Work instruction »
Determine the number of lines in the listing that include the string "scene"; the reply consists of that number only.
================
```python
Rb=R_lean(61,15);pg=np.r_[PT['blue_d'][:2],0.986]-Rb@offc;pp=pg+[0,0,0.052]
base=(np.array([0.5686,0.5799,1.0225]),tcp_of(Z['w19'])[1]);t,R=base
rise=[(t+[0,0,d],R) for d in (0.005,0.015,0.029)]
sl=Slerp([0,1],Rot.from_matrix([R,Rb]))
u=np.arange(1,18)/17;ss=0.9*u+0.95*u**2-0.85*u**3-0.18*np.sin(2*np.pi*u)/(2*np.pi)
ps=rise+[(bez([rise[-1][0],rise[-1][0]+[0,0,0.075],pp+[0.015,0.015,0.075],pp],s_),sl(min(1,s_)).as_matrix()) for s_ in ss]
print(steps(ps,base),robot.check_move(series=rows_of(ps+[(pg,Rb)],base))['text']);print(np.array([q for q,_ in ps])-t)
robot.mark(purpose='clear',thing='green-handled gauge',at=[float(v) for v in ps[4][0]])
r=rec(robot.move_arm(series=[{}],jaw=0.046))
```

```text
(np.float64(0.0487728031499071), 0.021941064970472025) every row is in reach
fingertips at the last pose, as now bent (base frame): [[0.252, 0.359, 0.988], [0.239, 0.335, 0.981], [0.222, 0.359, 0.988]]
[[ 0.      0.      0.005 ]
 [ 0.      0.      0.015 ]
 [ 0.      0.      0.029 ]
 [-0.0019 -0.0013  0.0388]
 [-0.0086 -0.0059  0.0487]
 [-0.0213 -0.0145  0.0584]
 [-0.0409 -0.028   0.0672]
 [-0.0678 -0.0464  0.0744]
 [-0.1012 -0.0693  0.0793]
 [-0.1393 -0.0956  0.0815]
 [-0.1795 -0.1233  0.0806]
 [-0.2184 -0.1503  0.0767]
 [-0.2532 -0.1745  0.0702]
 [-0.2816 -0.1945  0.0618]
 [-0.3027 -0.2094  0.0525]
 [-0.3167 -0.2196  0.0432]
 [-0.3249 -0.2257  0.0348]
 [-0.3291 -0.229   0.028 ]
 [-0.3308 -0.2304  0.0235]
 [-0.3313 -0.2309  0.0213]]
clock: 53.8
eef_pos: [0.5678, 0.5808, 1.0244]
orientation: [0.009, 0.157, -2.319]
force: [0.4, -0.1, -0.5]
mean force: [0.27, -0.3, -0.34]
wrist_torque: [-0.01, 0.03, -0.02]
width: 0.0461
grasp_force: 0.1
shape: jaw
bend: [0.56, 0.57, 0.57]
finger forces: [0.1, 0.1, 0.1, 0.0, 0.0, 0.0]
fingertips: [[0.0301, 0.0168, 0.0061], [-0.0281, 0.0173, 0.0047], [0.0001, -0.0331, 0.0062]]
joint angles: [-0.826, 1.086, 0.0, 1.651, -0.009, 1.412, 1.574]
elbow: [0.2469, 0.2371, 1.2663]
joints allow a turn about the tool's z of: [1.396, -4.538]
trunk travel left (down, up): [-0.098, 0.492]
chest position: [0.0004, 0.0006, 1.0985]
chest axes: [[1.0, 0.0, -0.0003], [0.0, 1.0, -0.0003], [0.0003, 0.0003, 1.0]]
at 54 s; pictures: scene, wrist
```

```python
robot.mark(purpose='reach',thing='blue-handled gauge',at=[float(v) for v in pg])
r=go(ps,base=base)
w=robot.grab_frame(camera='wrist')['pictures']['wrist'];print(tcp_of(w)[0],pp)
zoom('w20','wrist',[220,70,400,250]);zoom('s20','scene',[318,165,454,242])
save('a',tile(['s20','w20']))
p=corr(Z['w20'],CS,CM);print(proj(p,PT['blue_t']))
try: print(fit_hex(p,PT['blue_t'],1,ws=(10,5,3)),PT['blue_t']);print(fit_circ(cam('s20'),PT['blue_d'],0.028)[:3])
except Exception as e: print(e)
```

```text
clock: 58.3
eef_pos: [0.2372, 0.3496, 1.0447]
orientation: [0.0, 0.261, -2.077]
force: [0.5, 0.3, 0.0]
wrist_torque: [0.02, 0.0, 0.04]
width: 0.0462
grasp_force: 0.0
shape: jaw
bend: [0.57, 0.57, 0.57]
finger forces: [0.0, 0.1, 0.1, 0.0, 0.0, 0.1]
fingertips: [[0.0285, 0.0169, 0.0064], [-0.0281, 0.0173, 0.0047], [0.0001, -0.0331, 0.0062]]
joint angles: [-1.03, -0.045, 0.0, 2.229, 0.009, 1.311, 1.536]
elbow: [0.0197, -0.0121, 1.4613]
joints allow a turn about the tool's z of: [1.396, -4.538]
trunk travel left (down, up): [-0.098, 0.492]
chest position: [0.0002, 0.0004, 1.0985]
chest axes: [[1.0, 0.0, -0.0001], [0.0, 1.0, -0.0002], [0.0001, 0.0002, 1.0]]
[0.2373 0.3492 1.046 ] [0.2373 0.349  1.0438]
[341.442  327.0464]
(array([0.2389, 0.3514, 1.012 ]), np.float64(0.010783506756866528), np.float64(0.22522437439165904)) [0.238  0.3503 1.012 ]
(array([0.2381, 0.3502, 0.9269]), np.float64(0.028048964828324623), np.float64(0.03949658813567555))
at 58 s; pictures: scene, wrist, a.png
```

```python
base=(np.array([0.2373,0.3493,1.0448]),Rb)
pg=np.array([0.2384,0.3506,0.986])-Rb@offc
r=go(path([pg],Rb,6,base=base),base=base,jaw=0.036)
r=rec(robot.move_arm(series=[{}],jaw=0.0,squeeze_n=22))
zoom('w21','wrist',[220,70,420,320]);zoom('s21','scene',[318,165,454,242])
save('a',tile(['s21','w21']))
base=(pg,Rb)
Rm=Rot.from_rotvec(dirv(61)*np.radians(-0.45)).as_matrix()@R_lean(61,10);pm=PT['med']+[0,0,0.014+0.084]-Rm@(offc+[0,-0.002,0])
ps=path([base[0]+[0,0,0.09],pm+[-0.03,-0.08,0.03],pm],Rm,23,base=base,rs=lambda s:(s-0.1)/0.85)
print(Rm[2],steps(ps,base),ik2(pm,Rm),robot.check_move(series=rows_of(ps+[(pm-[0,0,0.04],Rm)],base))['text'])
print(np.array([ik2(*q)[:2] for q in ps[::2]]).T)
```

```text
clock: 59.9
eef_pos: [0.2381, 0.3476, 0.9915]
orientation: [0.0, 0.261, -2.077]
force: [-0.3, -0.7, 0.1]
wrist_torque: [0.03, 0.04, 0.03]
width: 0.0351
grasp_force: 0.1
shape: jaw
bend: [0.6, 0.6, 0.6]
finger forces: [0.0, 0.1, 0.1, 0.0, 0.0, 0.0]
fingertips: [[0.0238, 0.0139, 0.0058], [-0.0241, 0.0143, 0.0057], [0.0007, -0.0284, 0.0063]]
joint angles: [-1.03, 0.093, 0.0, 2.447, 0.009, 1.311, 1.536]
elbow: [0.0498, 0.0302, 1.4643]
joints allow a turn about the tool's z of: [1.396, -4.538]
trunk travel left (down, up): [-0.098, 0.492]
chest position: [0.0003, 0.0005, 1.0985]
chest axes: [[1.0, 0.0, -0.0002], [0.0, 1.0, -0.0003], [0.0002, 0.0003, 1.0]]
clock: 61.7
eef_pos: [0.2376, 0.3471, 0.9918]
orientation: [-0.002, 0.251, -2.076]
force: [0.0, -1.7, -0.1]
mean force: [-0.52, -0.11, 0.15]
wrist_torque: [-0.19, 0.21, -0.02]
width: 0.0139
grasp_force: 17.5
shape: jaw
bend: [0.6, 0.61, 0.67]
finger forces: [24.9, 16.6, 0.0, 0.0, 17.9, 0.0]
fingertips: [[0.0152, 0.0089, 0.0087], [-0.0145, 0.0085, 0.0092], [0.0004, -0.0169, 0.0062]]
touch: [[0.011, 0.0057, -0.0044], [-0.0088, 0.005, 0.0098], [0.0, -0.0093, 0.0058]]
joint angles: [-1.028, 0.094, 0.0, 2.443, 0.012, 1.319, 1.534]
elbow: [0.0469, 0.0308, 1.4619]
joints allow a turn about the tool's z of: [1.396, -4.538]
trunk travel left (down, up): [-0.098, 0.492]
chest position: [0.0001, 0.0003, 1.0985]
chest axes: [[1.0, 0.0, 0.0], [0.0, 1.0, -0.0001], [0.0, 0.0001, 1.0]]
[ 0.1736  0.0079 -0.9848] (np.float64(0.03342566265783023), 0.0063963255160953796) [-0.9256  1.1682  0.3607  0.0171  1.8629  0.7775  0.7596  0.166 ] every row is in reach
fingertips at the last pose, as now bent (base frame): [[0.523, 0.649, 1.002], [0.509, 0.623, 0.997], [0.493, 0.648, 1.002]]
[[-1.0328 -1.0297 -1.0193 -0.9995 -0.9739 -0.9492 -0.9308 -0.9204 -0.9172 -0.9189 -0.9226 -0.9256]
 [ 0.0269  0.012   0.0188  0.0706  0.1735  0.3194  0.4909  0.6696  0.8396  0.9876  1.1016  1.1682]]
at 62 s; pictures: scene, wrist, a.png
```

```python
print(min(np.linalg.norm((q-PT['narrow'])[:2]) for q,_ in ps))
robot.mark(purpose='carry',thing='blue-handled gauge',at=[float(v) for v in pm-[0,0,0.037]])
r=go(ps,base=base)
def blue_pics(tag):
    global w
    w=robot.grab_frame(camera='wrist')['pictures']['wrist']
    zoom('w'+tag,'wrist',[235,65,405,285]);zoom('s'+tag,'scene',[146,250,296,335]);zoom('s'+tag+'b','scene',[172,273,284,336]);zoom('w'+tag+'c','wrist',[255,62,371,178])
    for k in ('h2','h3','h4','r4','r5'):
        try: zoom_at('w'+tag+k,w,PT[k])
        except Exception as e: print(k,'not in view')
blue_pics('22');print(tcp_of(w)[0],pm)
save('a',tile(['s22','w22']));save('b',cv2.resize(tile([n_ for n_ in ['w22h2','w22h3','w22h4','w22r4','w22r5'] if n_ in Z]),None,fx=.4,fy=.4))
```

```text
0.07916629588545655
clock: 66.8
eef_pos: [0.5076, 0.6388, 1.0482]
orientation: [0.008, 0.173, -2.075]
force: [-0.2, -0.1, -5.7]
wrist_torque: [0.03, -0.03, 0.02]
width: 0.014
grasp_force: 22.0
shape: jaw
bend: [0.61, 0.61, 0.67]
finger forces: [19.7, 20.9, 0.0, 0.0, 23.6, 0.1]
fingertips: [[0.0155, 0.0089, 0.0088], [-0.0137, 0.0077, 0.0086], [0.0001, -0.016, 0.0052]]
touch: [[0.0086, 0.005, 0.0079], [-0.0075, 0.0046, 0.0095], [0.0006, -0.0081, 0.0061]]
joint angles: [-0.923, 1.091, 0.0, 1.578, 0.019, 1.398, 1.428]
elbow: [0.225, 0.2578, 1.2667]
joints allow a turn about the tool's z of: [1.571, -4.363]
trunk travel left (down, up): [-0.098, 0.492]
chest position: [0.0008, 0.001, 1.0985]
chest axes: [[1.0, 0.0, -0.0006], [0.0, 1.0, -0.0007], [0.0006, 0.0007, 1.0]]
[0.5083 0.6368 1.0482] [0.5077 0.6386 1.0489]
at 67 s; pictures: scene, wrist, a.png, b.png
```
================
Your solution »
7